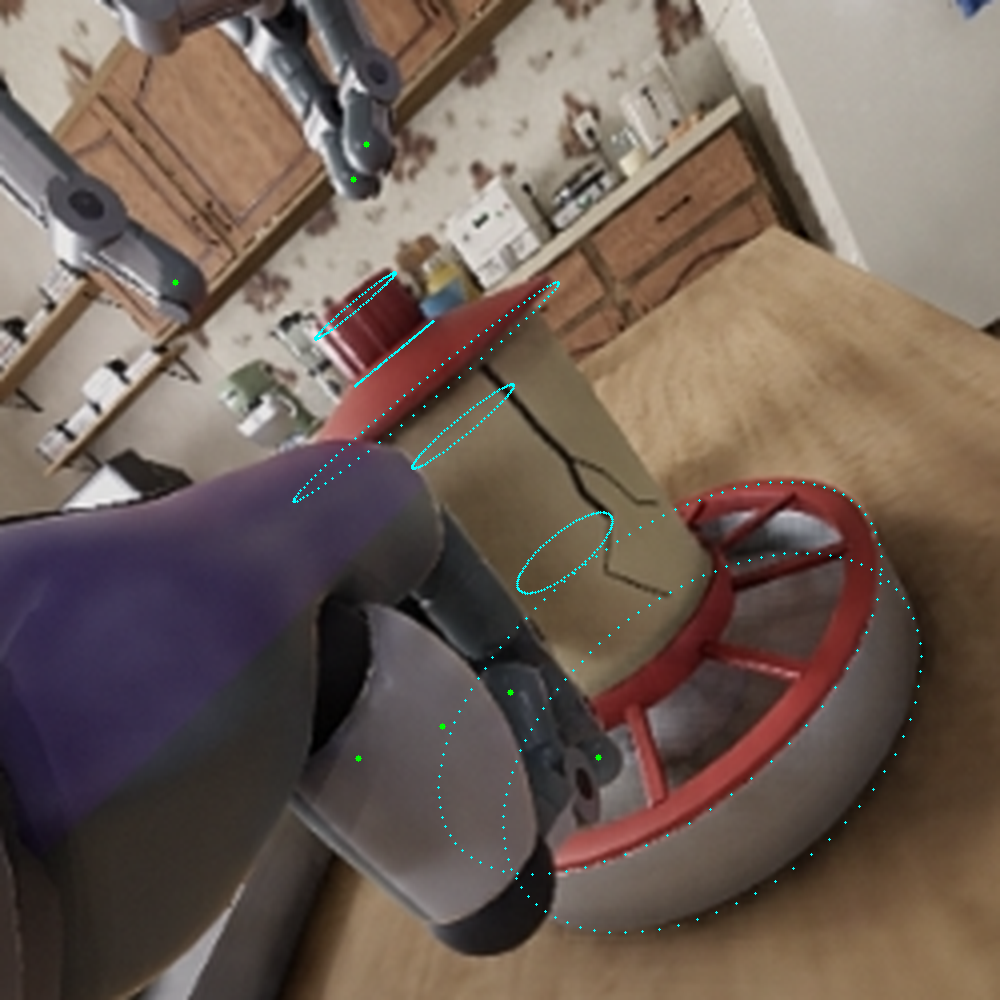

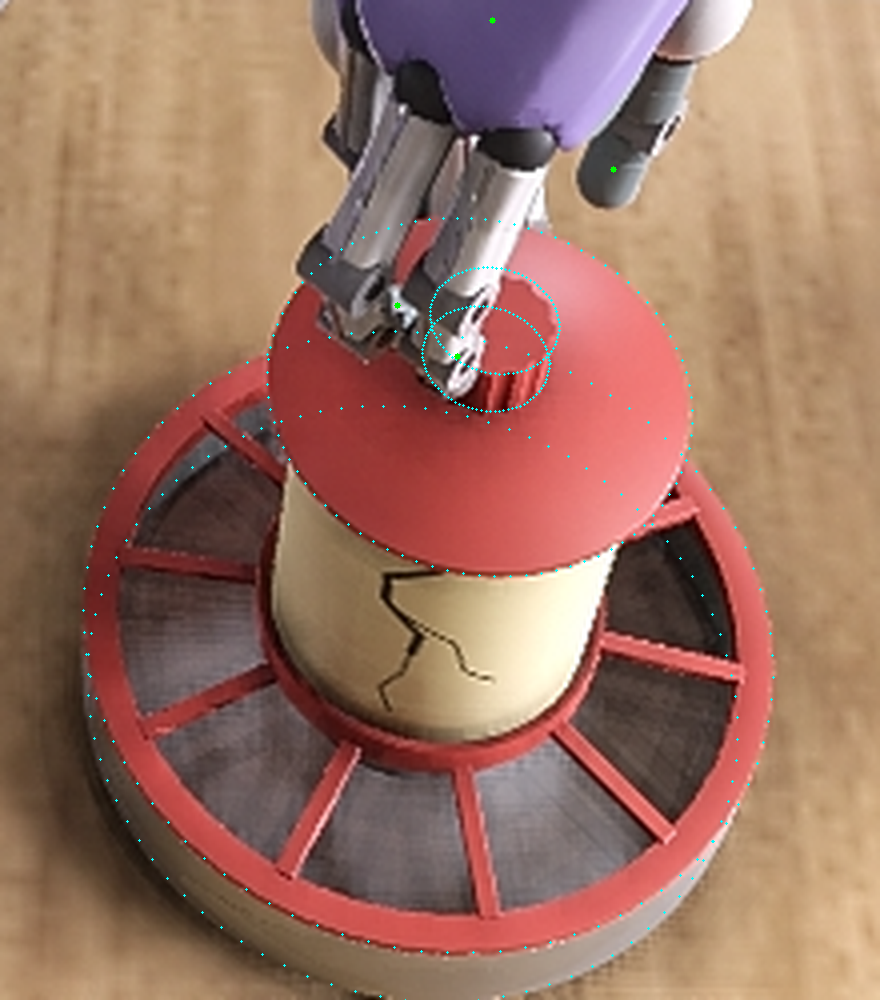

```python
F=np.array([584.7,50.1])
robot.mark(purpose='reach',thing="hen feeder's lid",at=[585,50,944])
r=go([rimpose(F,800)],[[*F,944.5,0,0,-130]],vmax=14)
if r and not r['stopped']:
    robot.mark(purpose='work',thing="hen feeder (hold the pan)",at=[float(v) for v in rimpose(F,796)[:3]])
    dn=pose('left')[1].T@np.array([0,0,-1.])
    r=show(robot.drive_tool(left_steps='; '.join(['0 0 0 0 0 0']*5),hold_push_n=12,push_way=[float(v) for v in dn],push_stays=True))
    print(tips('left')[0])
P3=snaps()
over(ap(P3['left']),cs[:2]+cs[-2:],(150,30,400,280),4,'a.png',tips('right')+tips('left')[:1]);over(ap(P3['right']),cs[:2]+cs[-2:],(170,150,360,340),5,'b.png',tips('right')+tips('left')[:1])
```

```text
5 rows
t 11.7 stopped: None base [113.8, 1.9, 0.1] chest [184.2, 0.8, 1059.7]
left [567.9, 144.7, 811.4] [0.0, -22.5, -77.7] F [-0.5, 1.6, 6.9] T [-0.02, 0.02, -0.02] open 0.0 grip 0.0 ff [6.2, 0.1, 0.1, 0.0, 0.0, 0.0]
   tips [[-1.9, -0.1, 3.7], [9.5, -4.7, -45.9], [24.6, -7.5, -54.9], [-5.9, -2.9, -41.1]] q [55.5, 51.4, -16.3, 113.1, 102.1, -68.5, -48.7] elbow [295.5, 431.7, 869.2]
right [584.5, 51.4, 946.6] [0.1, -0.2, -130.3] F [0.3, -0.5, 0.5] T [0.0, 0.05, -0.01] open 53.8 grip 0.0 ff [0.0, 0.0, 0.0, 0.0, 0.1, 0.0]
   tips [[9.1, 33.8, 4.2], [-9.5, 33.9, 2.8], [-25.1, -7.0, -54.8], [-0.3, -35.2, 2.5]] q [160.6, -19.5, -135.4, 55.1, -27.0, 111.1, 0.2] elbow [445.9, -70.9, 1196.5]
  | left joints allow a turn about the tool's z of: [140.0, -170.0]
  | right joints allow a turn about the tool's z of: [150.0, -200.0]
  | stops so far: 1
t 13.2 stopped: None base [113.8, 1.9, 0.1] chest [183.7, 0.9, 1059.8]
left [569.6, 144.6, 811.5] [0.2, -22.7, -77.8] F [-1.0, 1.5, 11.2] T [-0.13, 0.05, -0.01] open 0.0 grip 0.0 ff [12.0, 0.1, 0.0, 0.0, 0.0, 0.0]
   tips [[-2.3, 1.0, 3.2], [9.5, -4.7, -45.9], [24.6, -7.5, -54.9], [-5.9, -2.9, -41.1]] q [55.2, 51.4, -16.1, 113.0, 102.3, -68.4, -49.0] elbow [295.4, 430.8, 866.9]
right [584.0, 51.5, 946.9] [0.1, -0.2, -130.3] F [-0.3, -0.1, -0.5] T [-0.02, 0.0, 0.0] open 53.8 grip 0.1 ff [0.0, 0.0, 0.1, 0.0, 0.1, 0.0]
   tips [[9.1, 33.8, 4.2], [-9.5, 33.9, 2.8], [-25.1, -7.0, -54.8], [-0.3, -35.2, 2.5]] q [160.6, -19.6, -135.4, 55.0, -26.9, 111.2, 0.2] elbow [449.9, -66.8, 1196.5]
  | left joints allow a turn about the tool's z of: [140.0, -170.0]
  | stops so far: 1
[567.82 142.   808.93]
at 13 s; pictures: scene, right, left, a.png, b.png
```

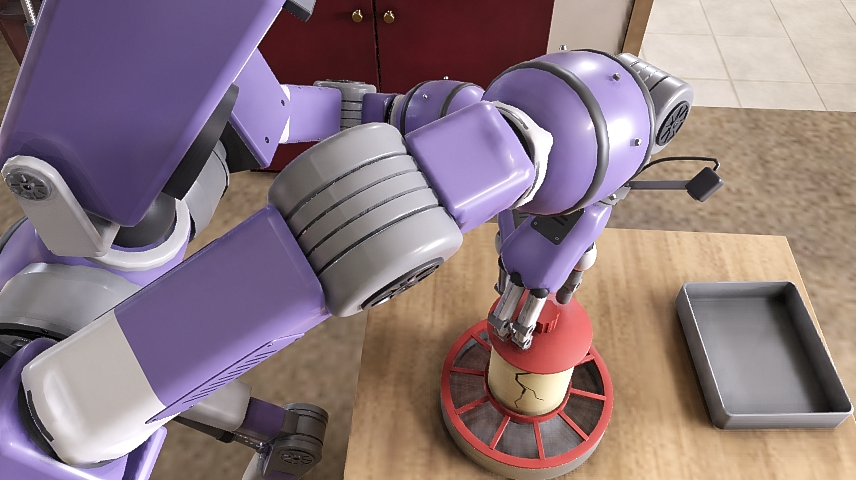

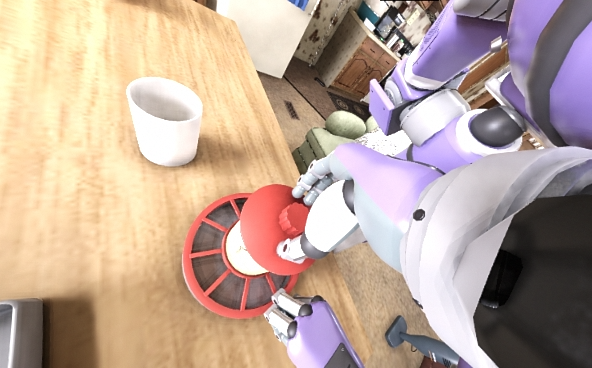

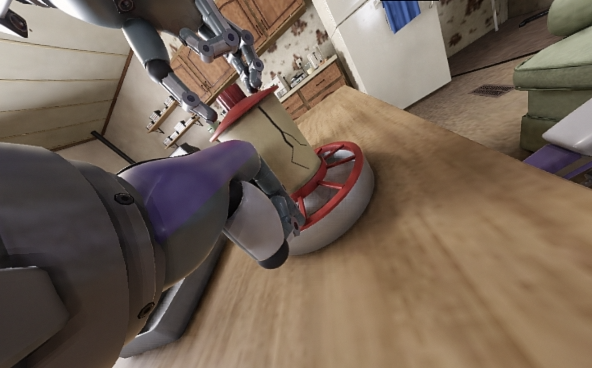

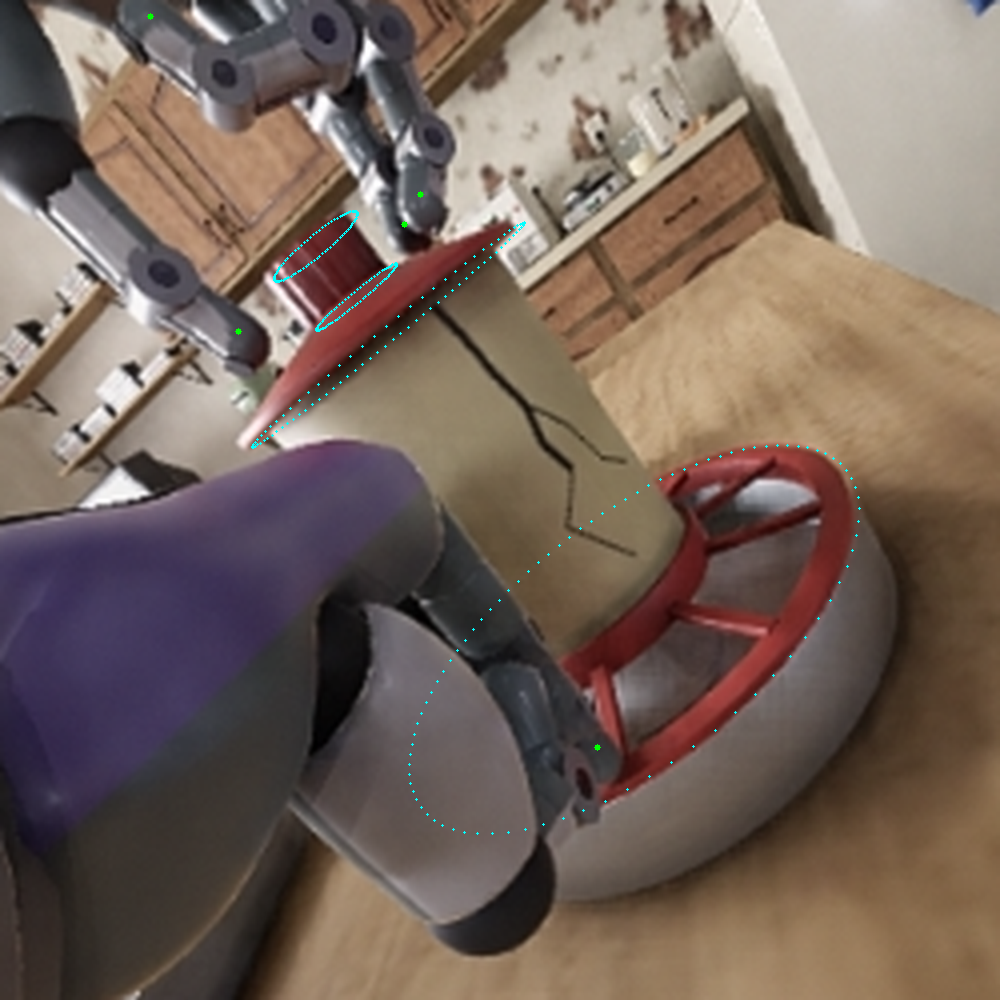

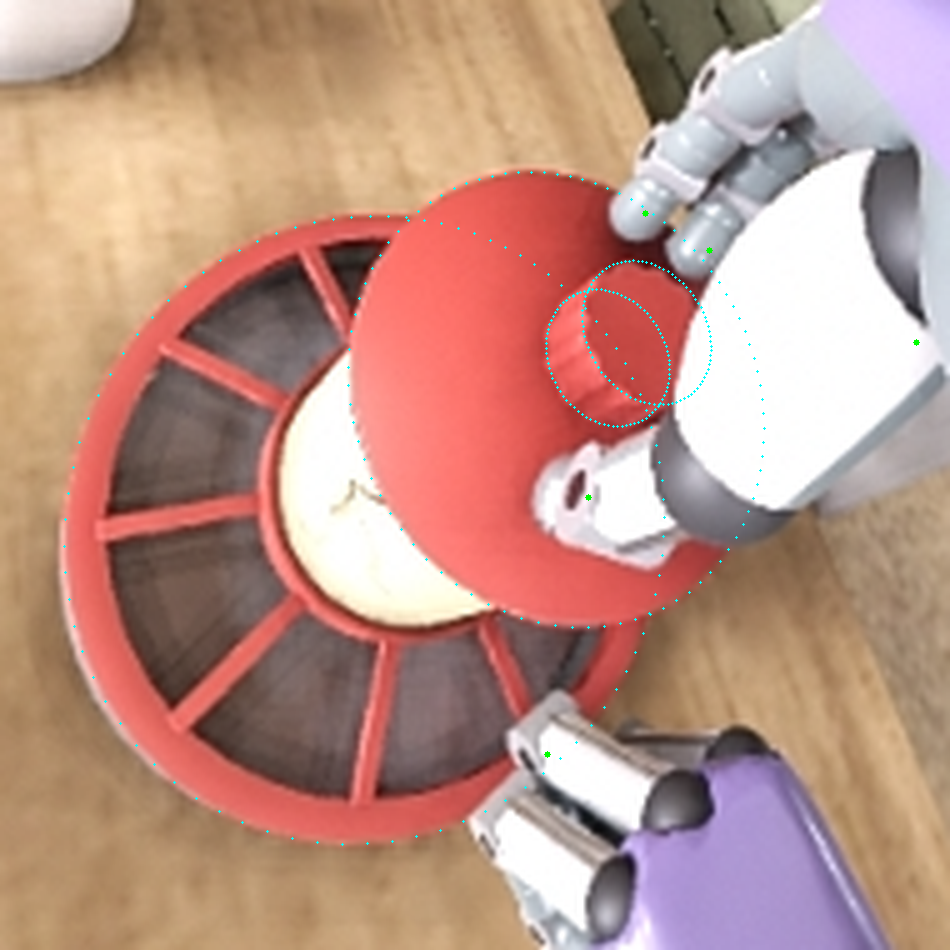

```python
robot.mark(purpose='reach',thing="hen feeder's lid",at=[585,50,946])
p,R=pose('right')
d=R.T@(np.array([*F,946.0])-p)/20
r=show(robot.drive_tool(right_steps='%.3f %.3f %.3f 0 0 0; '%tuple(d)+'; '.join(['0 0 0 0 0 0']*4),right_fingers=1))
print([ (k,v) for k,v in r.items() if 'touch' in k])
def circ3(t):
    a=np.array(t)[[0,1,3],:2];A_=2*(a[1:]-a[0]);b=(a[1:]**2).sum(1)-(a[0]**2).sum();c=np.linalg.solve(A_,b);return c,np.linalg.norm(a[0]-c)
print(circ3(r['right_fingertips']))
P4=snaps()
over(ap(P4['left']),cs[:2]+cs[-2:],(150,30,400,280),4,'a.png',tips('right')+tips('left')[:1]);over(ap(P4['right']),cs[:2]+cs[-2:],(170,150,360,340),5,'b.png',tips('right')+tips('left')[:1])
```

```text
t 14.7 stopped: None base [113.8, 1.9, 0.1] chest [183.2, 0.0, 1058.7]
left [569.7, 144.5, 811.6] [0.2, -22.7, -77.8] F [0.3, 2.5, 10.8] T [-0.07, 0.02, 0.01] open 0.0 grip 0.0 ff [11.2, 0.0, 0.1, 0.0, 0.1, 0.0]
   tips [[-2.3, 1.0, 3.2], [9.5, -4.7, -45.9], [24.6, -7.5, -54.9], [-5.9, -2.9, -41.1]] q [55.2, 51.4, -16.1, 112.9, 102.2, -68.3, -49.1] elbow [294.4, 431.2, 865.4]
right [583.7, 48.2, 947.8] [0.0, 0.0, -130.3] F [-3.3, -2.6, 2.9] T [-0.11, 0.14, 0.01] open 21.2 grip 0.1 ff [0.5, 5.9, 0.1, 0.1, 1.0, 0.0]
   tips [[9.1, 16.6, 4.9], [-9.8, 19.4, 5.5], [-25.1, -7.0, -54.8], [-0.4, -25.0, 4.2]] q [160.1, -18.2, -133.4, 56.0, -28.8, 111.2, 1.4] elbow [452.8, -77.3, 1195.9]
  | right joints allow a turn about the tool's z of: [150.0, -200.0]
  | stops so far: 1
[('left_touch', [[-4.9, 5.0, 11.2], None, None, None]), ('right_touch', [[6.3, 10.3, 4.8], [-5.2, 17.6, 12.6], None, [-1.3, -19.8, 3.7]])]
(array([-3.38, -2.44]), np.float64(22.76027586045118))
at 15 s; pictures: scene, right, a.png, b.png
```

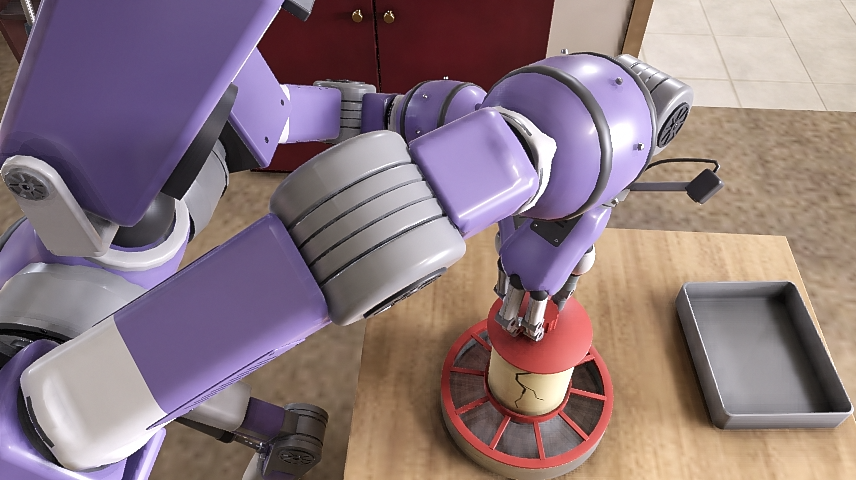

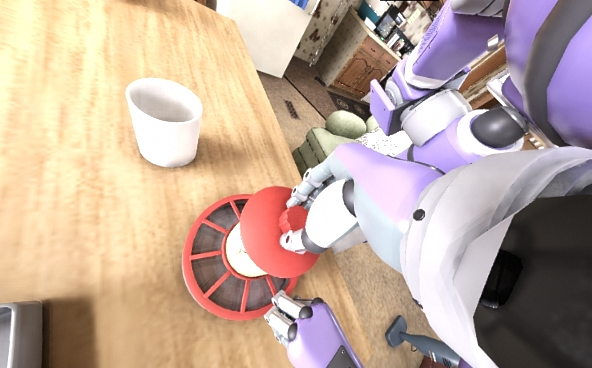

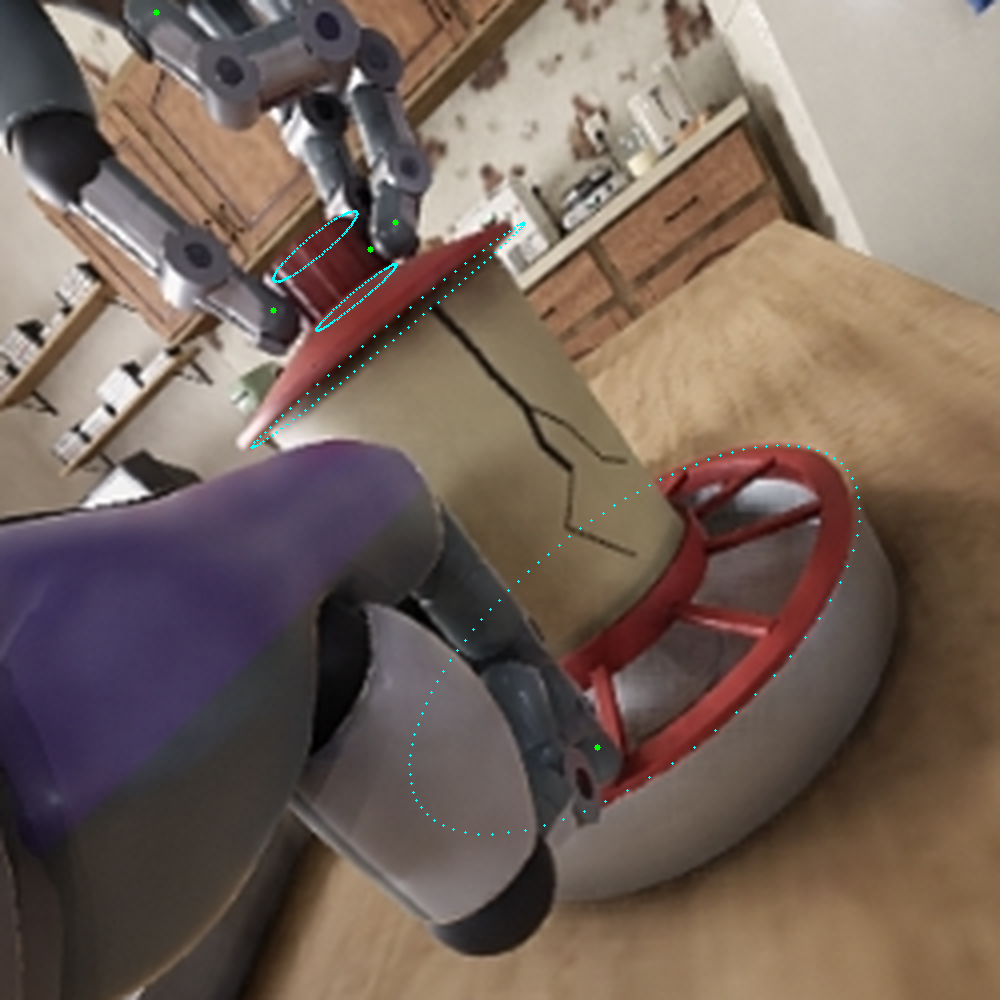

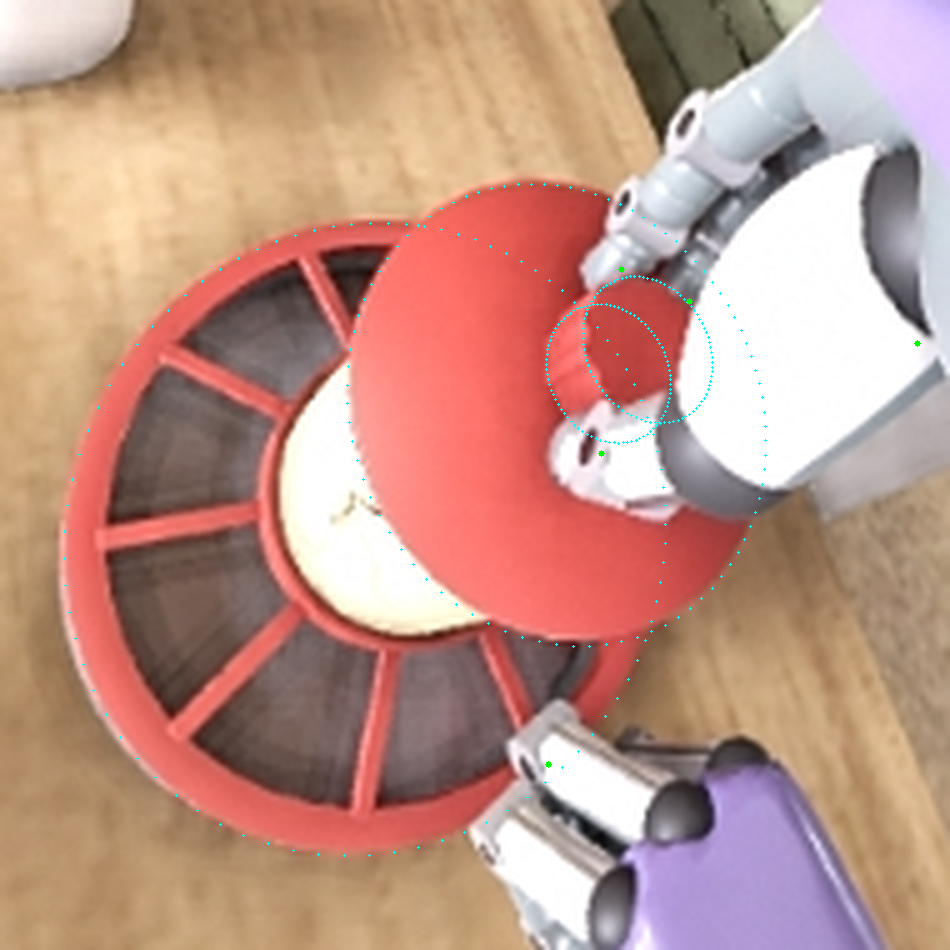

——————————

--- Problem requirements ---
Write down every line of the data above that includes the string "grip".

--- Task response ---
left [567.9, 144.7, 811.4] [0.0, -22.5, -77.7] F [-0.5, 1.6, 6.9] T [-0.02, 0.02, -0.02] open 0.0 grip 0.0 ff [6.2, 0.1, 0.1, 0.0, 0.0, 0.0]
right [584.5, 51.4, 946.6] [0.1, -0.2, -130.3] F [0.3, -0.5, 0.5] T [0.0, 0.05, -0.01] open 53.8 grip 0.0 ff [0.0, 0.0, 0.0, 0.0, 0.1, 0.0]
left [569.6, 144.6, 811.5] [0.2, -22.7, -77.8] F [-1.0, 1.5, 11.2] T [-0.13, 0.05, -0.01] open 0.0 grip 0.0 ff [12.0, 0.1, 0.0, 0.0, 0.0, 0.0]
right [584.0, 51.5, 946.9] [0.1, -0.2, -130.3] F [-0.3, -0.1, -0.5] T [-0.02, 0.0, 0.0] open 53.8 grip 0.1 ff [0.0, 0.0, 0.1, 0.0, 0.1, 0.0]
left [569.7, 144.5, 811.6] [0.2, -22.7, -77.8] F [0.3, 2.5, 10.8] T [-0.07, 0.02, 0.01] open 0.0 grip 0.0 ff [11.2, 0.0, 0.1, 0.0, 0.1, 0.0]
right [583.7, 48.2, 947.8] [0.0, 0.0, -130.3] F [-3.3, -2.6, 2.9] T [-0.11, 0.14, 0.01] open 21.2 grip 0.1 ff [0.5, 5.9, 0.1, 0.1, 1.0, 0.0]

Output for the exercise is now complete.